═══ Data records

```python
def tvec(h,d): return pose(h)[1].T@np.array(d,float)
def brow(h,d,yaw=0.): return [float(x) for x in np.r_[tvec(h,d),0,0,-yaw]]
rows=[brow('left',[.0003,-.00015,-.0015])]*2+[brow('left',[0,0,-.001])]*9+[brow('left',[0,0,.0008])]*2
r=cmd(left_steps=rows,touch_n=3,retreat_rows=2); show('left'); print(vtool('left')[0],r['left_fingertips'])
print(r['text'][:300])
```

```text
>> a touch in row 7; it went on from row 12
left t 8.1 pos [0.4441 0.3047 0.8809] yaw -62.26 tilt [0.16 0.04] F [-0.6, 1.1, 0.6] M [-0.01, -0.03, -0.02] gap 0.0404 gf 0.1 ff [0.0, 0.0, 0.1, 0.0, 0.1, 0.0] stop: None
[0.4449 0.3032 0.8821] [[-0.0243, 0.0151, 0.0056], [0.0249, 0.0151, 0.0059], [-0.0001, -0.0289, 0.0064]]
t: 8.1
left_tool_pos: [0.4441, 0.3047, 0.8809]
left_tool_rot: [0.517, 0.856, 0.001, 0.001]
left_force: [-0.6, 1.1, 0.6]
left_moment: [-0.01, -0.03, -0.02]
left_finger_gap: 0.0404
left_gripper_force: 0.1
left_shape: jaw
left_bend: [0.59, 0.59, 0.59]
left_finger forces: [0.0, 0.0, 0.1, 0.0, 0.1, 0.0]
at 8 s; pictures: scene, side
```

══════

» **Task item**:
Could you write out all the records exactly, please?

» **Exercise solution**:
```python
def tvec(h,d): return pose(h)[1].T@np.array(d,float)
def brow(h,d,yaw=0.): return [float(x) for x in np.r_[tvec(h,d),0,0,-yaw]]
rows=[brow('left',[.0003,-.00015,-.0015])]*2+[brow('left',[0,0,-.001])]*9+[brow('left',[0,0,.0008])]*2
r=cmd(left_steps=rows,touch_n=3,retreat_rows=2); show('left'); print(vtool('left')[0],r['left_fingertips'])
print(r['text'][:300])
```

```text
>> a touch in row 7; it went on from row 12
left t 8.1 pos [0.4441 0.3047 0.8809] yaw -62.26 tilt [0.16 0.04] F [-0.6, 1.1, 0.6] M [-0.01, -0.03, -0.02] gap 0.0404 gf 0.1 ff [0.0, 0.0, 0.1, 0.0, 0.1, 0.0] stop: None
[0.4449 0.3032 0.8821] [[-0.0243, 0.0151, 0.0056], [0.0249, 0.0151, 0.0059], [-0.0001, -0.0289, 0.0064]]
t: 8.1
left_tool_pos: [0.4441, 0.3047, 0.8809]
left_tool_rot: [0.517, 0.856, 0.001, 0.001]
left_force: [-0.6, 1.1, 0.6]
left_moment: [-0.01, -0.03, -0.02]
left_finger_gap: 0.0404
left_gripper_force: 0.1
left_shape: jaw
left_bend: [0.59, 0.59, 0.59]
left_finger forces: [0.0, 0.0, 0.1, 0.0, 0.1, 0.0]
at 8 s; pictures: scene, side
```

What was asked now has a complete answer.